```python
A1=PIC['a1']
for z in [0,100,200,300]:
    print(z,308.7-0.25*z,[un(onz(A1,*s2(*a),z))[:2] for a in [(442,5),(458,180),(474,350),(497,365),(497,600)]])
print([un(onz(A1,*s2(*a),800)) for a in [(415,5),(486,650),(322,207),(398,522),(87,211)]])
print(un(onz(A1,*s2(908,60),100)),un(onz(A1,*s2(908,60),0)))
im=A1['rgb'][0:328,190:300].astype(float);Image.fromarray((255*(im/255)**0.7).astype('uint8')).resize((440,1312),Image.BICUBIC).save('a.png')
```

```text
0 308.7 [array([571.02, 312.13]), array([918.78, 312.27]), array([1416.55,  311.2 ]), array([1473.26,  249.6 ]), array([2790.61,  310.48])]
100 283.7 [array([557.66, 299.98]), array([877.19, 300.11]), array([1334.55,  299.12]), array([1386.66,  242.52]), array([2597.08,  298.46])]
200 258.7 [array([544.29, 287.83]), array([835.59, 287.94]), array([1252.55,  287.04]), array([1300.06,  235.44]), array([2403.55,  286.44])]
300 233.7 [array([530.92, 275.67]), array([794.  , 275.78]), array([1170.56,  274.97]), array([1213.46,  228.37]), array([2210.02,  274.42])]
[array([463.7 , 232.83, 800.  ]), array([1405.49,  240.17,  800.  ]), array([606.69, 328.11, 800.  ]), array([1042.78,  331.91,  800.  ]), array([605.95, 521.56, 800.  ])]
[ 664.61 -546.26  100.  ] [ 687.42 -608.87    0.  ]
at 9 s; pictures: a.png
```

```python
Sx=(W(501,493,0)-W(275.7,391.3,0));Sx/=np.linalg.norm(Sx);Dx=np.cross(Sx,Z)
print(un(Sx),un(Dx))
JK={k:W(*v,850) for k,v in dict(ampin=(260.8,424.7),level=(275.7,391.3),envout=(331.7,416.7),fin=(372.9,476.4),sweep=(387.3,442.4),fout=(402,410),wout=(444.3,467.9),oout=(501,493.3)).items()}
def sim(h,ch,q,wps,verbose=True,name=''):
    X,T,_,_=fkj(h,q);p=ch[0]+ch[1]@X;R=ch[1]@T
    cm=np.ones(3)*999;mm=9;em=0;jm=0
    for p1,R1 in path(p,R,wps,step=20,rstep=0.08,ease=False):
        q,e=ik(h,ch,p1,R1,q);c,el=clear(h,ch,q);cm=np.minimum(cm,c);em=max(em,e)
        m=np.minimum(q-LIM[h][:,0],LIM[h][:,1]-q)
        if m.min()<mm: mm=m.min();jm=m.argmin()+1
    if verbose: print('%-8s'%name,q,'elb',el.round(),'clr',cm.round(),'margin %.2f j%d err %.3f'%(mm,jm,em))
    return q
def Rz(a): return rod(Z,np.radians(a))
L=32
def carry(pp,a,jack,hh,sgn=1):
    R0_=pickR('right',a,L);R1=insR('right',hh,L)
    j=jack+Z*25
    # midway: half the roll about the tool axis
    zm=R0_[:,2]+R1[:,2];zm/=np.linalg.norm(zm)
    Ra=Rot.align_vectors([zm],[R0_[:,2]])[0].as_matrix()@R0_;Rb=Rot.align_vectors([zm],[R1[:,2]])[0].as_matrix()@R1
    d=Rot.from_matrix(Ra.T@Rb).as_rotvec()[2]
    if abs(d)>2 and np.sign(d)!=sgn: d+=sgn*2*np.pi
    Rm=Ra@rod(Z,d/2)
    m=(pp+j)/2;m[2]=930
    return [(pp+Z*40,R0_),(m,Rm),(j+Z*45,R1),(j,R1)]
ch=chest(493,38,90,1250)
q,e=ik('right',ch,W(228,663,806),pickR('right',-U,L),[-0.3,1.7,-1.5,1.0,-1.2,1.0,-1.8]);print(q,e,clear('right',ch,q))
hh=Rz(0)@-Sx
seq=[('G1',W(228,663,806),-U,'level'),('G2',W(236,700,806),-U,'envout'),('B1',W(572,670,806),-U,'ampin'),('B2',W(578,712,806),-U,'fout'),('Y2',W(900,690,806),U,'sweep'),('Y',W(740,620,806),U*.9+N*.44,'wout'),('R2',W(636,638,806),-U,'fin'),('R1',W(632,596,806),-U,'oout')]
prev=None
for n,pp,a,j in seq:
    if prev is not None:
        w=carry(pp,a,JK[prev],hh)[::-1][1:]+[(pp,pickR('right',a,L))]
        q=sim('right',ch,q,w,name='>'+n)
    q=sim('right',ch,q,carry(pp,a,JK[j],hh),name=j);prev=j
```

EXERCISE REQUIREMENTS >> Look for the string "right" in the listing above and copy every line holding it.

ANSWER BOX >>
    R0_=pickR('right',a,L);R1=insR('right',hh,L)
q,e=ik('right',ch,W(228,663,806),pickR('right',-U,L),[-0.3,1.7,-1.5,1.0,-1.2,1.0,-1.8]);print(q,e,clear('right',ch,q))
        w=carry(pp,a,JK[prev],hh)[::-1][1:]+[(pp,pickR('right',a,L))]
        q=sim('right',ch,q,w,name='>'+n)
    q=sim('right',ch,q,carry(pp,a,JK[j],hh),name=j);prev=j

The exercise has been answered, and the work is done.